Ермаков, не отрывая взгляд от экрана, проговорил:
- Вы заметили две вспышки на горизонте?
- З-заметил, конечно. Но...
- Не волнуйтесь, Алексей Петрович. Оснований для беспокойства пока нет. Пока. Во всяком случае, Михаил Антонович жив и... здоров, разумеется. Значит, планетолет в порядке. - Ермаков опять оглянулся на геологов, понизил голос. - Я засек направление на вспышки... Одним словом, вот что... - Он осторожно остановил транспортер, снял руки с пульта и вытащил из стола сложенный вчетверо лист плотной бумаги. Бережно развернул ее. - Смотрите...
Это была карта исследованной области. Быков разглядел почти правильное кольцо огромного болота, грязевого кратера, и крестик внутри его - место посадки "Хиуса". Путь "Мальчика" через пустыню и гряду скал к ракетодрому "Голконда-1" был нанесен четким пунктиром. Резко бросалось в глаза чернильно-черное пятно Голконды, окаймленное бледно-серым поясом Дымного моря.
Ермаков указал кончиком карандаша на маленький красный кружок юго-восточнее болота:
- Вот эта точка.

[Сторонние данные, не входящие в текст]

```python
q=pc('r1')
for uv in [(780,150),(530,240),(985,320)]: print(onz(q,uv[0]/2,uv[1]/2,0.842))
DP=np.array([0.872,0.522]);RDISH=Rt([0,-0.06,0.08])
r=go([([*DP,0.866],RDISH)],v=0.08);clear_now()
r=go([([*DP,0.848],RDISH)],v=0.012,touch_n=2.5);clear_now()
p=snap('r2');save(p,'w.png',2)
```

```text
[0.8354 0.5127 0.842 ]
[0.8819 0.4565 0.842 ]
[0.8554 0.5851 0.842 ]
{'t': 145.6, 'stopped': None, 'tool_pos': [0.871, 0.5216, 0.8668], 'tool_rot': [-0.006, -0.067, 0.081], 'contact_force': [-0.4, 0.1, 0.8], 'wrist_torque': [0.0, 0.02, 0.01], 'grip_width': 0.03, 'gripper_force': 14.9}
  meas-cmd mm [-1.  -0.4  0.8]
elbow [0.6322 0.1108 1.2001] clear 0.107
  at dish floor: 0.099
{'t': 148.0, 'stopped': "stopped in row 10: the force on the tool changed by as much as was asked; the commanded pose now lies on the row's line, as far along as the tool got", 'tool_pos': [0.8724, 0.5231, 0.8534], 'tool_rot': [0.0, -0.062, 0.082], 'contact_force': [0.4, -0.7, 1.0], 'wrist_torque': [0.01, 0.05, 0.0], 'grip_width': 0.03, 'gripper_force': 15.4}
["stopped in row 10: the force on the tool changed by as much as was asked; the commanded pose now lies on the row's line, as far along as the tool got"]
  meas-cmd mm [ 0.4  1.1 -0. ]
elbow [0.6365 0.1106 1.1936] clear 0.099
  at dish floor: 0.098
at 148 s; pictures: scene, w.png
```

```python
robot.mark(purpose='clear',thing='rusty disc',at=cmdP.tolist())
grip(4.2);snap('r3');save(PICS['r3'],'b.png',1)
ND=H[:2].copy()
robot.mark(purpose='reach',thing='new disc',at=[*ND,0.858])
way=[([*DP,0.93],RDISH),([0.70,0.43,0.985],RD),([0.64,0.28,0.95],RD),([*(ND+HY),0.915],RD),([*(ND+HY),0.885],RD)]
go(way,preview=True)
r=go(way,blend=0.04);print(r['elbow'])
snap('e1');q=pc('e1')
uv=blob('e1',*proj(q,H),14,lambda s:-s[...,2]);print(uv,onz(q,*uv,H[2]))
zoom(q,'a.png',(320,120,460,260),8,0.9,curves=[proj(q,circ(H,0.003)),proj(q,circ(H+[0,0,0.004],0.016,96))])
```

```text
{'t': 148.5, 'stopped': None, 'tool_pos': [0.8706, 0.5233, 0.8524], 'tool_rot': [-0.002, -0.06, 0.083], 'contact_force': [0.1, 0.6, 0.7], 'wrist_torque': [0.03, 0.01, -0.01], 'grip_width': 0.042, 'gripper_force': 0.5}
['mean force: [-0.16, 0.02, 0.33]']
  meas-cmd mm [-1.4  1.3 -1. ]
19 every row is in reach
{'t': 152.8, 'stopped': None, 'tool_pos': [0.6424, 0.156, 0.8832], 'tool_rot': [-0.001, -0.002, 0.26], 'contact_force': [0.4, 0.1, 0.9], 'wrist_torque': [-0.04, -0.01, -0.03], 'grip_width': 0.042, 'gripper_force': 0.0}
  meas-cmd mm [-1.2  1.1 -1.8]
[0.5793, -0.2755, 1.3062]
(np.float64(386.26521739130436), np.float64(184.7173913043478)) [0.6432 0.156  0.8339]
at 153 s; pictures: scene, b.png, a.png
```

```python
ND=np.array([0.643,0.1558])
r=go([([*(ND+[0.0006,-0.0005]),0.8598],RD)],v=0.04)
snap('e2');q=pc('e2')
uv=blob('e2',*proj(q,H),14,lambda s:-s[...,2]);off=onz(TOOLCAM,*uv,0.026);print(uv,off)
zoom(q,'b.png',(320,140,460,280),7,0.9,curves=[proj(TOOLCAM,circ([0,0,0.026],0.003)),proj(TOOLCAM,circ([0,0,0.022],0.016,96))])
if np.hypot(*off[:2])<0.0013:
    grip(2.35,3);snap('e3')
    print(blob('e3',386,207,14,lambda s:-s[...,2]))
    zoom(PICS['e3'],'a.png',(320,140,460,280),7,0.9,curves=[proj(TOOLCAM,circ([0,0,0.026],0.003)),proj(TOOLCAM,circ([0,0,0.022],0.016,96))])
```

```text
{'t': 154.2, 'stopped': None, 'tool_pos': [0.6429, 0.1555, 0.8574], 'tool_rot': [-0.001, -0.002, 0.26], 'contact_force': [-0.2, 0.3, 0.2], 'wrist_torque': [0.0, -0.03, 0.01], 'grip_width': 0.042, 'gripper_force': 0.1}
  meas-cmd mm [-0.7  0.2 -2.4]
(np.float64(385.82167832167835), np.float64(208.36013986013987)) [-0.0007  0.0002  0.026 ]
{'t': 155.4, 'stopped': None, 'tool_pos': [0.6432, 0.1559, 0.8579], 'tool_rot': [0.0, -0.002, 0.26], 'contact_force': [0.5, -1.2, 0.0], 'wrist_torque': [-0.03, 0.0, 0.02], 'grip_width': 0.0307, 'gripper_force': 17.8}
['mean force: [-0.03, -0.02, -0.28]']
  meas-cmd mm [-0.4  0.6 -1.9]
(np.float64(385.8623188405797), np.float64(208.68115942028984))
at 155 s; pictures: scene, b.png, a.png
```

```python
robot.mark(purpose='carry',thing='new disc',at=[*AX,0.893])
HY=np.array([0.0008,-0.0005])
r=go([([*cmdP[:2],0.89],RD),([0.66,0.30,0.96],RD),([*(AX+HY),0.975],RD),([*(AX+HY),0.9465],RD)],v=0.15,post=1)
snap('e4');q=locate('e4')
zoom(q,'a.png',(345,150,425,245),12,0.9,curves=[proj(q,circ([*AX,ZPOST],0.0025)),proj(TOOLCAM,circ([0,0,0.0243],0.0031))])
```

Вы видите, это в стороне от болота... Именно отсюда были выпущены ракеты, если, конечно, это были ракеты. Точность определения - пять-семь километров.
- Но как и почему мог перескочить туда "Хиус"?
- Я не говорил, что это "Хиус". Но...
- Что?
Ермаков ссутулился и погладил больную ногу.
- Вот что, Быков. Сейчас мы идем к месту посадки "Хиуса". К болоту. Ракеты могли быть выпущены какой-нибудь экспедицией, знающей, что мы где-то в этом районе. Возможно, это просто автоуправляемая ракета-грузовик с продовольствием. Или там вообще ничего нет. Мы могли видеть атмосферные вспышки... Однако они странно совпадают с нашим условным сигналом. Во всяком случае, Алексей Петрович, все может случиться.
- Ровно в двадцать ноль-ноль? - спросил Быков.
- В двадцать двенадцать, - холодно уточнил Ермаков.
- А Михаил должен был в случае... должен был сигнализировать ровно в двадцать?
- Да.
Быков отчетливо ощутил в груди холодок нехорошего предчувствия.
Ермаков наклонился к уху Быкова. На мгновение его глаза засветились в сумраке кабины, как у кошки.
- Так или иначе, одну карту я отдаю вам. Спрячьте и держите при себе. Все время держите при себе. Вторая останется у меня, я кладу ее вот сюда, в столик. Геологам говорить ничего не надо. Очень может быть - все это ложная тревога.
- Та-ак. Понятно. А не двинуть ли нам прямо туда? - глядя прямо в глаза Ермакову, предложил Быков. - Если это люди, зря сигналы подавать они не станут.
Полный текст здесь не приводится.